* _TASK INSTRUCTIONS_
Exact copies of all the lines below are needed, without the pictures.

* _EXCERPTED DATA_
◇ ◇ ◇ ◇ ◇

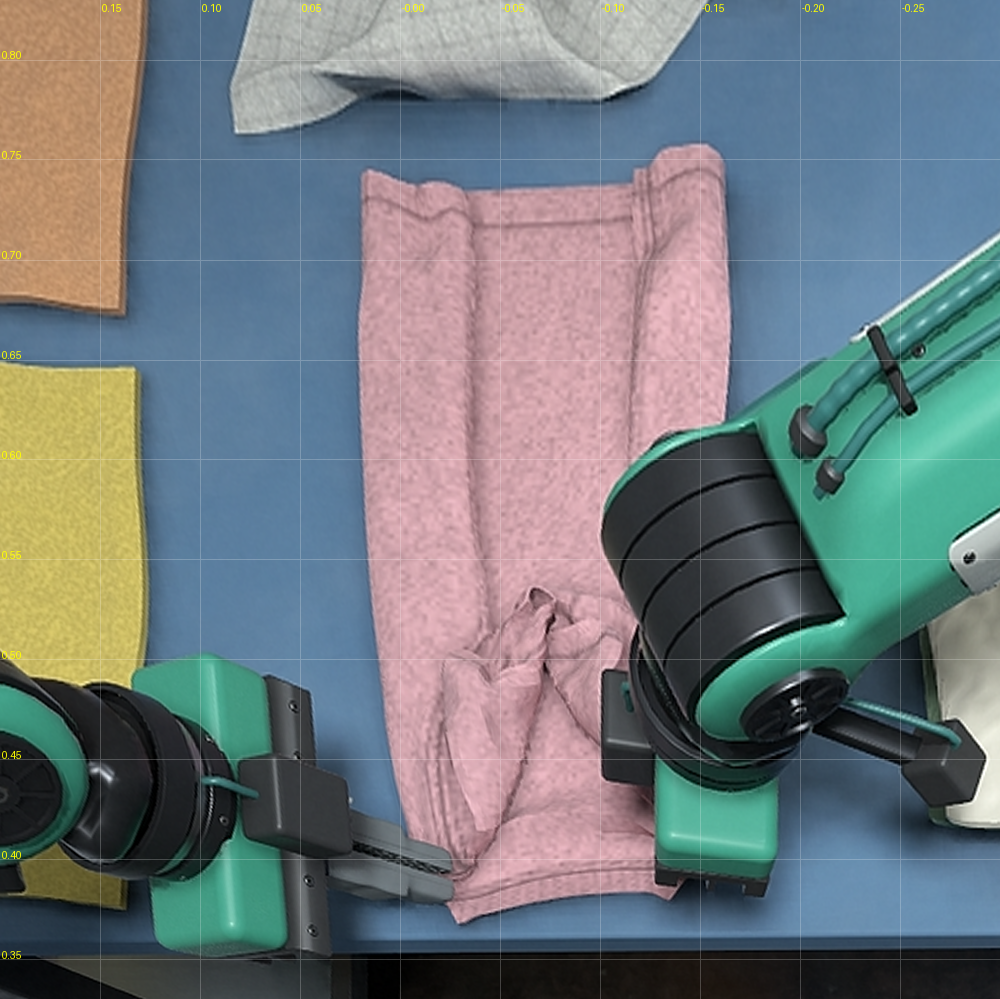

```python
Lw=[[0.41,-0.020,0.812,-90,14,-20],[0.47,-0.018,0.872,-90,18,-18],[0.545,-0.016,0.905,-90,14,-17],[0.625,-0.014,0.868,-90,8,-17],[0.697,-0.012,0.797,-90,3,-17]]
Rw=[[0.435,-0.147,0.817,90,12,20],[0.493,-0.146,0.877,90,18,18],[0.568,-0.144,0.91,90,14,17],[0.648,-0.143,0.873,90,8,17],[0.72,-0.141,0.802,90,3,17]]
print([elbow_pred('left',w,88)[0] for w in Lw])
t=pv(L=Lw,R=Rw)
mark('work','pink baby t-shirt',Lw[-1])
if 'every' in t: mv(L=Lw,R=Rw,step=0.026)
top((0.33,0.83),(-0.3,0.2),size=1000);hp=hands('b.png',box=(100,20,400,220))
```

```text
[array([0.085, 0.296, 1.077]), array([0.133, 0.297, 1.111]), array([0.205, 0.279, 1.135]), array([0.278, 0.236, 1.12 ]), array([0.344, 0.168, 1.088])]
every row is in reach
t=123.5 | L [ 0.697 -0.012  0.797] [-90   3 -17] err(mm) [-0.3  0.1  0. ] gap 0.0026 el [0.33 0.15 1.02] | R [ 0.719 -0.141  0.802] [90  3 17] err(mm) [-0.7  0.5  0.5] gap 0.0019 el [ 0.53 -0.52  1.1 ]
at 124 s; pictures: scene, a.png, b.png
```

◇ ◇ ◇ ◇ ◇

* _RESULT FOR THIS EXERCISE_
```python
Lw=[[0.41,-0.020,0.812,-90,14,-20],[0.47,-0.018,0.872,-90,18,-18],[0.545,-0.016,0.905,-90,14,-17],[0.625,-0.014,0.868,-90,8,-17],[0.697,-0.012,0.797,-90,3,-17]]
Rw=[[0.435,-0.147,0.817,90,12,20],[0.493,-0.146,0.877,90,18,18],[0.568,-0.144,0.91,90,14,17],[0.648,-0.143,0.873,90,8,17],[0.72,-0.141,0.802,90,3,17]]
print([elbow_pred('left',w,88)[0] for w in Lw])
t=pv(L=Lw,R=Rw)
mark('work','pink baby t-shirt',Lw[-1])
if 'every' in t: mv(L=Lw,R=Rw,step=0.026)
top((0.33,0.83),(-0.3,0.2),size=1000);hp=hands('b.png',box=(100,20,400,220))
```

```text
[array([0.085, 0.296, 1.077]), array([0.133, 0.297, 1.111]), array([0.205, 0.279, 1.135]), array([0.278, 0.236, 1.12 ]), array([0.344, 0.168, 1.088])]
every row is in reach
t=123.5 | L [ 0.697 -0.012  0.797] [-90   3 -17] err(mm) [-0.3  0.1  0. ] gap 0.0026 el [0.33 0.15 1.02] | R [ 0.719 -0.141  0.802] [90  3 17] err(mm) [-0.7  0.5  0.5] gap 0.0019 el [ 0.53 -0.52  1.1 ]
at 124 s; pictures: scene, a.png, b.png
```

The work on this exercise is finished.